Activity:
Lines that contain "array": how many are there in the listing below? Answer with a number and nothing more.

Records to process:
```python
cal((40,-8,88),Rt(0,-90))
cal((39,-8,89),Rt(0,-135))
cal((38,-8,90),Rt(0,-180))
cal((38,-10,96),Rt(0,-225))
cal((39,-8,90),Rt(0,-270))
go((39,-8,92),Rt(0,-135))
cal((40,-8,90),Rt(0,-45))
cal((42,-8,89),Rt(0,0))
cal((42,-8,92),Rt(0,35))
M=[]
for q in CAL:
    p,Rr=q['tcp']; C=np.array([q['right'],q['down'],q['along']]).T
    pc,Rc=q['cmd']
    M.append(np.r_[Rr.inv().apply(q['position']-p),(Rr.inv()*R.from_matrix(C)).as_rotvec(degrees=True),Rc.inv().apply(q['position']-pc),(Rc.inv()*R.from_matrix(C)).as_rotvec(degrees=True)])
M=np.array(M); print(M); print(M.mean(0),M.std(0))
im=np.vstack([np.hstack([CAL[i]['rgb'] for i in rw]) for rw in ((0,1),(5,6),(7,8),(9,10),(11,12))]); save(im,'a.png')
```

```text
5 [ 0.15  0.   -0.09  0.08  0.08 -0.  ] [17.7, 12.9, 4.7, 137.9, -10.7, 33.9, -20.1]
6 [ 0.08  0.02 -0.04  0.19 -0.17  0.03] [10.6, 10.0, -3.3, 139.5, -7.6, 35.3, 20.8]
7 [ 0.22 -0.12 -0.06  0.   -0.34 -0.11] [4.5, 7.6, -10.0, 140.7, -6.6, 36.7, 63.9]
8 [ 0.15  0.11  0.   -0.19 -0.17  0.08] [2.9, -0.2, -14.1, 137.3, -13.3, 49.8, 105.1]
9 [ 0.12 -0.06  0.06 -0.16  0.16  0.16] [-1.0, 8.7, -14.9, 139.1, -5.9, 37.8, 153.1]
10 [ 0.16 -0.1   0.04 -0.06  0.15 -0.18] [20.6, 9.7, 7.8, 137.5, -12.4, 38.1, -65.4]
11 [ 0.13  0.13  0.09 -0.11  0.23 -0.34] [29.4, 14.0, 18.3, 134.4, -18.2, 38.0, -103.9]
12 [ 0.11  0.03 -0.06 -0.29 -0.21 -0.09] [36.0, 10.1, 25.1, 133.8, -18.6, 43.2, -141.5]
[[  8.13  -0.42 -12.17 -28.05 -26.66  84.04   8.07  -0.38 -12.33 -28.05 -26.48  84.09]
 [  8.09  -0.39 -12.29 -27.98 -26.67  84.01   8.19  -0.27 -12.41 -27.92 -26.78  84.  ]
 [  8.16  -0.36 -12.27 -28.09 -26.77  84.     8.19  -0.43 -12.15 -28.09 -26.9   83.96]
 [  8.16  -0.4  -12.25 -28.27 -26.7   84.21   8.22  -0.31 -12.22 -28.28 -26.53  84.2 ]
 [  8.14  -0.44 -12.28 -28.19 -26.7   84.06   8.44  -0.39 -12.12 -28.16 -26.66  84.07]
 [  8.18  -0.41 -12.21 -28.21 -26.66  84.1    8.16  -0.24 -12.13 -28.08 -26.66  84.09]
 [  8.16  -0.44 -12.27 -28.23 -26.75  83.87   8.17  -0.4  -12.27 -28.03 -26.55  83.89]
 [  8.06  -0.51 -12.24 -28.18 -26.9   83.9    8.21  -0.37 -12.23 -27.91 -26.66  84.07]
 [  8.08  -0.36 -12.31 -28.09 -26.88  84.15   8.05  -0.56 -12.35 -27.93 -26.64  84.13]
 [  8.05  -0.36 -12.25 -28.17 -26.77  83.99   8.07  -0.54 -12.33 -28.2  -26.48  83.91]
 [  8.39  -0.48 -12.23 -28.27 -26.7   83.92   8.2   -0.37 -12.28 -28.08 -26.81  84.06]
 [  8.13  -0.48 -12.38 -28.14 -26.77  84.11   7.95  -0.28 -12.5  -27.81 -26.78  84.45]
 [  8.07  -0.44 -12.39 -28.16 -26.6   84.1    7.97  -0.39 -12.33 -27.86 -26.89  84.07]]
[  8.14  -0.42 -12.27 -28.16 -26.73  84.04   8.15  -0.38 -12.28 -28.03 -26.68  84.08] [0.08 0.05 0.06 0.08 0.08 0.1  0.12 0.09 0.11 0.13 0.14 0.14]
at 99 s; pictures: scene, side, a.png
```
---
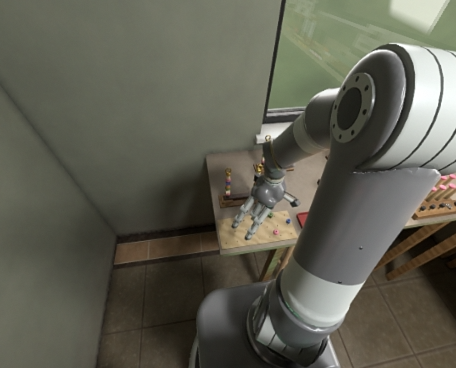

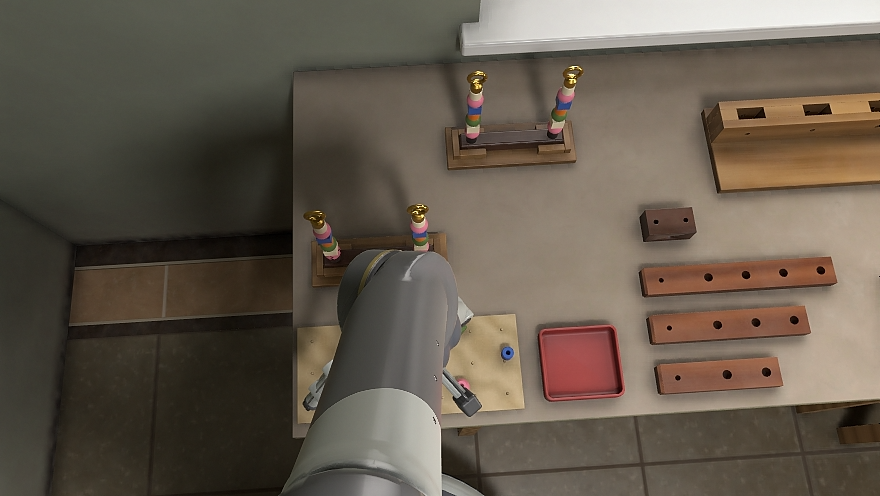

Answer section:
2